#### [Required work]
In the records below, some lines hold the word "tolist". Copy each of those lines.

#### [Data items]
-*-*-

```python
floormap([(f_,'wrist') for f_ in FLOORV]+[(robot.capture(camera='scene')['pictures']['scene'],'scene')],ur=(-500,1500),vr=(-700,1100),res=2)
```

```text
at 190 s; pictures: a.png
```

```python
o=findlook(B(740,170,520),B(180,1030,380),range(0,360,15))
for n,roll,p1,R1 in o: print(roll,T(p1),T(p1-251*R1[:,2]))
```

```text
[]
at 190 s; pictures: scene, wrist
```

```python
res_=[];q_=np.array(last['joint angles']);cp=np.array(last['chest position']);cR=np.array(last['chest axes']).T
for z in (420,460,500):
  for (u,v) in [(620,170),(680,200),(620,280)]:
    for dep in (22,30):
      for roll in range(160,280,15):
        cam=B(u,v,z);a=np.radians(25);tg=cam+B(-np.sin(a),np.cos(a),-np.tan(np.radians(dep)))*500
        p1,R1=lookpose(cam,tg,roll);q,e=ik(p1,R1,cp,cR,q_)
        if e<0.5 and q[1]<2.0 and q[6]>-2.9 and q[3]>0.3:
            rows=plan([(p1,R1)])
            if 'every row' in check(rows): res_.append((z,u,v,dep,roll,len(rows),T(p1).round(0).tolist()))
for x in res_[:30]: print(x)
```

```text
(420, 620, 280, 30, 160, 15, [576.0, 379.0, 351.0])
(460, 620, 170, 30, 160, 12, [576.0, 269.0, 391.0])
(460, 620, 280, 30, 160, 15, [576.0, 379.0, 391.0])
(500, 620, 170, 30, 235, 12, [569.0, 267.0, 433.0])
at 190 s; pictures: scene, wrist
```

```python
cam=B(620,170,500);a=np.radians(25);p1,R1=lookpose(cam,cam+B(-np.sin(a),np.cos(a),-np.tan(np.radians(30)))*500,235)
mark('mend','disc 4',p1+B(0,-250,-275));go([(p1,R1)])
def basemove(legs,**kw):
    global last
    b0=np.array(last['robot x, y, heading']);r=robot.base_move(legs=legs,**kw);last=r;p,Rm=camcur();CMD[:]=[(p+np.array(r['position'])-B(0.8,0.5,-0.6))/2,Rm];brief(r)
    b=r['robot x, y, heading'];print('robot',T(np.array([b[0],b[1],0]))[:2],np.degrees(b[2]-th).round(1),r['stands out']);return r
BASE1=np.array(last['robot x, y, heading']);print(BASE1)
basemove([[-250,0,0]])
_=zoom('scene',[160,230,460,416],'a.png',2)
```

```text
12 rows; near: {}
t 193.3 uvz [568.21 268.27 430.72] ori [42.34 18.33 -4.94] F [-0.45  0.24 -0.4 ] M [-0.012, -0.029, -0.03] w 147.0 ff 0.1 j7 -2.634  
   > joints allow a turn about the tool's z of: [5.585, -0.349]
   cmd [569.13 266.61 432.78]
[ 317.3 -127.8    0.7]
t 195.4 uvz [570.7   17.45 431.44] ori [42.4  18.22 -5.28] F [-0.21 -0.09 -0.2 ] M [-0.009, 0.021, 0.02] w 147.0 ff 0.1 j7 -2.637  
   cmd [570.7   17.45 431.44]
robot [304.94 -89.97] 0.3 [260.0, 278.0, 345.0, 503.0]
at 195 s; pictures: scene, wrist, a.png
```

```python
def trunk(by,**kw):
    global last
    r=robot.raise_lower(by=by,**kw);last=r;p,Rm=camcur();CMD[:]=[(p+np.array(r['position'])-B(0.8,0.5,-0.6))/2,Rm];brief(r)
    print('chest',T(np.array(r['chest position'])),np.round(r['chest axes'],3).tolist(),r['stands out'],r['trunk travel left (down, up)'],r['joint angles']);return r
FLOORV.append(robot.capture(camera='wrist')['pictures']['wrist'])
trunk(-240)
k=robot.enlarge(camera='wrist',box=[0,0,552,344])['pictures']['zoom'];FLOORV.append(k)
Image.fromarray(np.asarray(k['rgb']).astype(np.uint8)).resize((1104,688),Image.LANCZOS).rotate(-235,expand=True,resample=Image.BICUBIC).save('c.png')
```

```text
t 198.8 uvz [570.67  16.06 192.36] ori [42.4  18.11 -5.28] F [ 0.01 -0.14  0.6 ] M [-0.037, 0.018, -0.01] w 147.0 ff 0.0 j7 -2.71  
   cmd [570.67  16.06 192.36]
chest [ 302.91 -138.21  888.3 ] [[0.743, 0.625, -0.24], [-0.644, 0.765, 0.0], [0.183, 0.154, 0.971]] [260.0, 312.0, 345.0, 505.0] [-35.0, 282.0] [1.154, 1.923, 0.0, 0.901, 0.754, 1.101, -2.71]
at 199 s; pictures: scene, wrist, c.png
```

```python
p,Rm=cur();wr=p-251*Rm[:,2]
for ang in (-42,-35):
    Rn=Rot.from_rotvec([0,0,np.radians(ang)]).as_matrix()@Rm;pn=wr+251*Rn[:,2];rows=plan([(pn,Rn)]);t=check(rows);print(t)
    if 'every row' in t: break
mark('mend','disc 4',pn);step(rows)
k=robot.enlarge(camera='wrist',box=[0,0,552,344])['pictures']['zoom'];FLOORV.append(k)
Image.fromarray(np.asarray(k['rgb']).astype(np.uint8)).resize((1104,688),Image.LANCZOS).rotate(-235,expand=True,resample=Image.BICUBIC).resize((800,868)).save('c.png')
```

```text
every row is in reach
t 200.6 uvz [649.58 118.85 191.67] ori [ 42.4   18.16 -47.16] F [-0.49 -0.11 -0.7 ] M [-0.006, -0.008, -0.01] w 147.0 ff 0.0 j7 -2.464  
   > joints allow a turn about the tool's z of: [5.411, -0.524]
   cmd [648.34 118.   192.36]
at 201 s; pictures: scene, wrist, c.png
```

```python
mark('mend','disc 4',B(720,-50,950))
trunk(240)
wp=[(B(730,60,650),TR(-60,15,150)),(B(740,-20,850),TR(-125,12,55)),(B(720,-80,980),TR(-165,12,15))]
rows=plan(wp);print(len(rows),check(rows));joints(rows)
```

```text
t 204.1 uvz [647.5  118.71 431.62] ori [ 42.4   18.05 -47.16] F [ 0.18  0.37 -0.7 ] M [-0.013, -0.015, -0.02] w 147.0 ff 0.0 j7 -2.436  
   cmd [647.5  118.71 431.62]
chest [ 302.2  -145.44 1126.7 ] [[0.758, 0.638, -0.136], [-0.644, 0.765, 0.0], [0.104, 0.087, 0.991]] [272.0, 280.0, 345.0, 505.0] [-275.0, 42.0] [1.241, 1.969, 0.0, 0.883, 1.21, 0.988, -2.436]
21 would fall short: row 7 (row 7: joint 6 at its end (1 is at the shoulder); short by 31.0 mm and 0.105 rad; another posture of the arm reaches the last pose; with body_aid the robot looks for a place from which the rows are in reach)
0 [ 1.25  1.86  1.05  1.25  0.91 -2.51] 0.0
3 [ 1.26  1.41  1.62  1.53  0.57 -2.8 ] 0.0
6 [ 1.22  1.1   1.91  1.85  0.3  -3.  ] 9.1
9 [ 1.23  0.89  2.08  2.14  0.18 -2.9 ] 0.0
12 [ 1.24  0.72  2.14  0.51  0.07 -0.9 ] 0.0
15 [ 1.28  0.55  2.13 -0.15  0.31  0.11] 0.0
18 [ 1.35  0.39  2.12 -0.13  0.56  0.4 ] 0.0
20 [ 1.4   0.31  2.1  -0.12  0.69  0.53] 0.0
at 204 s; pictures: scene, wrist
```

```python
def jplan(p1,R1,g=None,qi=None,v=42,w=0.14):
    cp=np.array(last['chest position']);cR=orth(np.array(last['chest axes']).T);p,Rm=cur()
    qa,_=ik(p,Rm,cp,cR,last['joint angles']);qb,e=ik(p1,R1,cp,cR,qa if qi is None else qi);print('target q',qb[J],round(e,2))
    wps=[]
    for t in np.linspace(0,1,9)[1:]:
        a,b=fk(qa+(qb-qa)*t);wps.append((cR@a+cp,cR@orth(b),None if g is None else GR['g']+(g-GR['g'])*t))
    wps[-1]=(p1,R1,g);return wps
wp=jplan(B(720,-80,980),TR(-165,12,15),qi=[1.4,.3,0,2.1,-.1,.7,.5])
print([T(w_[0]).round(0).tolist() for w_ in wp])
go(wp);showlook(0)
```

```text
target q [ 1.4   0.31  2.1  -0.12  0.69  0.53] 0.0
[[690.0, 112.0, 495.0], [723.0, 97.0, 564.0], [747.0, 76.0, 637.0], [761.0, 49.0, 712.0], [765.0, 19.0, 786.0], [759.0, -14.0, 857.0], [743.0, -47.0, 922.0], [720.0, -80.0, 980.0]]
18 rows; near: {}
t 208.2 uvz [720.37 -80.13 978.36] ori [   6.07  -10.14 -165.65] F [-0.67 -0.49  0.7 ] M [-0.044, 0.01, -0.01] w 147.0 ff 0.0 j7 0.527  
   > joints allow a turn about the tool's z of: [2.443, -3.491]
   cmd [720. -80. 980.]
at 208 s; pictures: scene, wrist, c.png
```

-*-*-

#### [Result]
            if 'every row' in check(rows): res_.append((z,u,v,dep,roll,len(rows),T(p1).round(0).tolist()))
    print('chest',T(np.array(r['chest position'])),np.round(r['chest axes'],3).tolist(),r['stands out'],r['trunk travel left (down, up)'],r['joint angles']);return r
print([T(w_[0]).round(0).tolist() for w_ in wp])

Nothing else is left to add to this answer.